Among other things, $165,500 is to be spent on special code-enforcement to eliminate blight, $117,473 is to help some 19 households make home down-payments, $24,995 will be spent from Hamilton’s general fund to rehab and resell a single-family house for a low-income family and $20,000 in CDBG money will help viable for-profit businesses expand.

The spending plan recently was discussed by the Hamilton Planning Commission. Hamilton City Council will hold a public hearing on the Annual Action Plan for the city, which outlines the proposed spending, at 6 p.m. today. The council also will consider the ordinance approving the spending for a first time at the meeting, with a vote on the proposed spending likely at its Feb. 27 meeting.

Some feel the plans for such spending should receive more input from the public. City officials responded that they have used several approaches to get feedback from citizens.

Hamilton real-estate agent Phil Morrical said the city used to have a formal process that sought input from the city’s business districts over a period of months.

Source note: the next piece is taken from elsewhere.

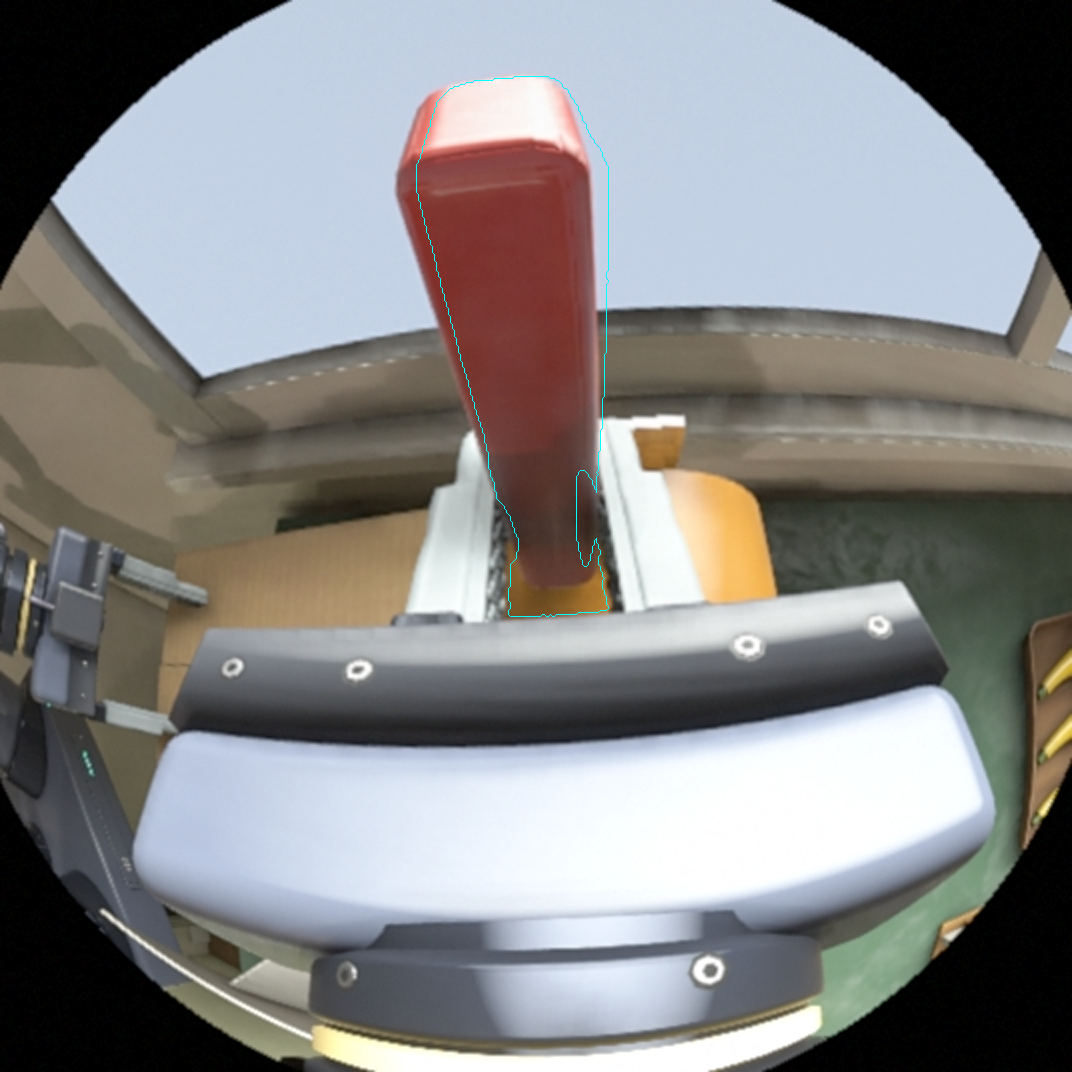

“We used to have the Rediscover Hamilton group, that was the business districts, and we used to sit down monthly and talk about what was going on in the districts, so we could spread the buzz if something new was going on,” Morrical said.

Among the business districts represented were the downtown area, Lindenwald, the Second- and Fourth wards, representatives of the Ohio 4 corridor, Main Street/Rossville and German Village.

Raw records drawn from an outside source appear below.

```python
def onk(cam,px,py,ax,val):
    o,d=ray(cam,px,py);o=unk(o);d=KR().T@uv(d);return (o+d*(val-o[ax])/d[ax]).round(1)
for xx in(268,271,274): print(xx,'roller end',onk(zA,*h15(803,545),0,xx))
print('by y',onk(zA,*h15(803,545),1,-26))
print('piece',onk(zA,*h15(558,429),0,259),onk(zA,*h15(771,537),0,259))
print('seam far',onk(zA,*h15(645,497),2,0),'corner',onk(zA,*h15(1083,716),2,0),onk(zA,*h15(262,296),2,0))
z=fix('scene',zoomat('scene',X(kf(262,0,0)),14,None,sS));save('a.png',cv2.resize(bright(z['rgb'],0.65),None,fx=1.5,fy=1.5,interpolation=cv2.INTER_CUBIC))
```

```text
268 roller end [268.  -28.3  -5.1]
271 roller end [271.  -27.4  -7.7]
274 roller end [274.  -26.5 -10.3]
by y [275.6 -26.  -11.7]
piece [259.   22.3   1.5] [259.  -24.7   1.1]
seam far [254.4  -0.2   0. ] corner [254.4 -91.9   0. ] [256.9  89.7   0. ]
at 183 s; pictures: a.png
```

“Each year we would go over the CDBG monies coming in, and we’d discuss projects each of the districts wanted to do,” he said.

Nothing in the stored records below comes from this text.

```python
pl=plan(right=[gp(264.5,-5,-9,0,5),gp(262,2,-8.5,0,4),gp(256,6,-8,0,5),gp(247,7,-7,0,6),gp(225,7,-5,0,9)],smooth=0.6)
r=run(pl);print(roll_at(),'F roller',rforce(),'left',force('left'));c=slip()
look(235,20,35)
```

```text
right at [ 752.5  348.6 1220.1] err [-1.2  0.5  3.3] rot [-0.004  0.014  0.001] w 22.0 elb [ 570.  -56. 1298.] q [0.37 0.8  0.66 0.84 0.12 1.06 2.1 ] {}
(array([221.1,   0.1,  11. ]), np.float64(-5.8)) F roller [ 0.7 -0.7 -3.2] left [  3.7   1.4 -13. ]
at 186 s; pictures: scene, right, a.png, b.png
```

Rather than fighting each other for projects at City Council, the business districts decided to discuss the projects among themselves and try to reach consensus on which projects were most deserving, Morrical said.

That system of input stopped four or five years ago, he said.

“It was a very great process,” Morrical said.

Hamilton Finance Director Dave Jones said the current city staff that handles CDBG funds “was not involved and unaware of the process Mr. Morrical refers to.”

“However,” he added, “any of the city’s business districts are welcome to join in the process and the Neighborhood Development Division staff are always looking to increase participation and welcome any input.”

He noted Neighborhood Development staff has doubled out the number of surveys it mails out, and wrote both English and Spanish versions of the surveys. The staff also added an online version of the survey. They also held seven community meetings to discuss the plans, he said.

How Hamilton will spend federal funds to help the poor

  • Minor home repairs and other assistance for 51 low-income households
  • Improvements to 3 fire stations in low-income areas
  • Public services including transportation and helping homeless
  • Code enforcement to eliminate blight.